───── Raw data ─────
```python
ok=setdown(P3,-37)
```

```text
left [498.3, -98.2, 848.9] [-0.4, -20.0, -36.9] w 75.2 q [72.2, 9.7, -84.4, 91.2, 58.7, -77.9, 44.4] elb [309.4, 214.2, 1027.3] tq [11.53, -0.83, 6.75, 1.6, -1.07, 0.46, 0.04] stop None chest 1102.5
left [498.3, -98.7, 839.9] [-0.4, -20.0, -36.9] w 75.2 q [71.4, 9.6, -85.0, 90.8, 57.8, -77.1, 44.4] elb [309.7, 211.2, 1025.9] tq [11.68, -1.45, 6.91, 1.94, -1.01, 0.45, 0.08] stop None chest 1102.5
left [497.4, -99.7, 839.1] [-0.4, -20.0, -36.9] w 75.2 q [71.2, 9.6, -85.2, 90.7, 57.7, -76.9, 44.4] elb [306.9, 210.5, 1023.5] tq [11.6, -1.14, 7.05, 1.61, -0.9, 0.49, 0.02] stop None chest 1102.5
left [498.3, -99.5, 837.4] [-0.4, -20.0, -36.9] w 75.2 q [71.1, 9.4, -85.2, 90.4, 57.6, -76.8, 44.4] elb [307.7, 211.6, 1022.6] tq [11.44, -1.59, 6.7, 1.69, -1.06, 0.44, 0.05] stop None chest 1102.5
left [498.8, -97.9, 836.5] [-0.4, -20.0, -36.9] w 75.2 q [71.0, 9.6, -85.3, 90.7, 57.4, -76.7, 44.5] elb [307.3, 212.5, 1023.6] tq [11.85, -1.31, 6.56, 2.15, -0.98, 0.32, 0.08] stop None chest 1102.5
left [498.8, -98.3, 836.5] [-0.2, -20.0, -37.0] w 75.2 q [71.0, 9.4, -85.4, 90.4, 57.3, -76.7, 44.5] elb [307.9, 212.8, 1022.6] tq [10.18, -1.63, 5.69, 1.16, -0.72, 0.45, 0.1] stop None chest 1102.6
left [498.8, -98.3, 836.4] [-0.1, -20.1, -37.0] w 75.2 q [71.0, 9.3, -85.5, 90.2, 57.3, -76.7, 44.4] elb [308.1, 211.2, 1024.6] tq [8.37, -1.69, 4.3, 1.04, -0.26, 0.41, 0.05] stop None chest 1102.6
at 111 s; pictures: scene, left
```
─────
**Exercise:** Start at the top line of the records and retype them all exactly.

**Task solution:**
```python
ok=setdown(P3,-37)
```

```text
left [498.3, -98.2, 848.9] [-0.4, -20.0, -36.9] w 75.2 q [72.2, 9.7, -84.4, 91.2, 58.7, -77.9, 44.4] elb [309.4, 214.2, 1027.3] tq [11.53, -0.83, 6.75, 1.6, -1.07, 0.46, 0.04] stop None chest 1102.5
left [498.3, -98.7, 839.9] [-0.4, -20.0, -36.9] w 75.2 q [71.4, 9.6, -85.0, 90.8, 57.8, -77.1, 44.4] elb [309.7, 211.2, 1025.9] tq [11.68, -1.45, 6.91, 1.94, -1.01, 0.45, 0.08] stop None chest 1102.5
left [497.4, -99.7, 839.1] [-0.4, -20.0, -36.9] w 75.2 q [71.2, 9.6, -85.2, 90.7, 57.7, -76.9, 44.4] elb [306.9, 210.5, 1023.5] tq [11.6, -1.14, 7.05, 1.61, -0.9, 0.49, 0.02] stop None chest 1102.5
left [498.3, -99.5, 837.4] [-0.4, -20.0, -36.9] w 75.2 q [71.1, 9.4, -85.2, 90.4, 57.6, -76.8, 44.4] elb [307.7, 211.6, 1022.6] tq [11.44, -1.59, 6.7, 1.69, -1.06, 0.44, 0.05] stop None chest 1102.5
left [498.8, -97.9, 836.5] [-0.4, -20.0, -36.9] w 75.2 q [71.0, 9.6, -85.3, 90.7, 57.4, -76.7, 44.5] elb [307.3, 212.5, 1023.6] tq [11.85, -1.31, 6.56, 2.15, -0.98, 0.32, 0.08] stop None chest 1102.5
left [498.8, -98.3, 836.5] [-0.2, -20.0, -37.0] w 75.2 q [71.0, 9.4, -85.4, 90.4, 57.3, -76.7, 44.5] elb [307.9, 212.8, 1022.6] tq [10.18, -1.63, 5.69, 1.16, -0.72, 0.45, 0.1] stop None chest 1102.6
left [498.8, -98.3, 836.4] [-0.1, -20.1, -37.0] w 75.2 q [71.0, 9.3, -85.5, 90.2, 57.3, -76.7, 44.4] elb [308.1, 211.2, 1024.6] tq [8.37, -1.69, 4.3, 1.04, -0.26, 0.41, 0.05] stop None chest 1102.6
at 111 s; pictures: scene, left
```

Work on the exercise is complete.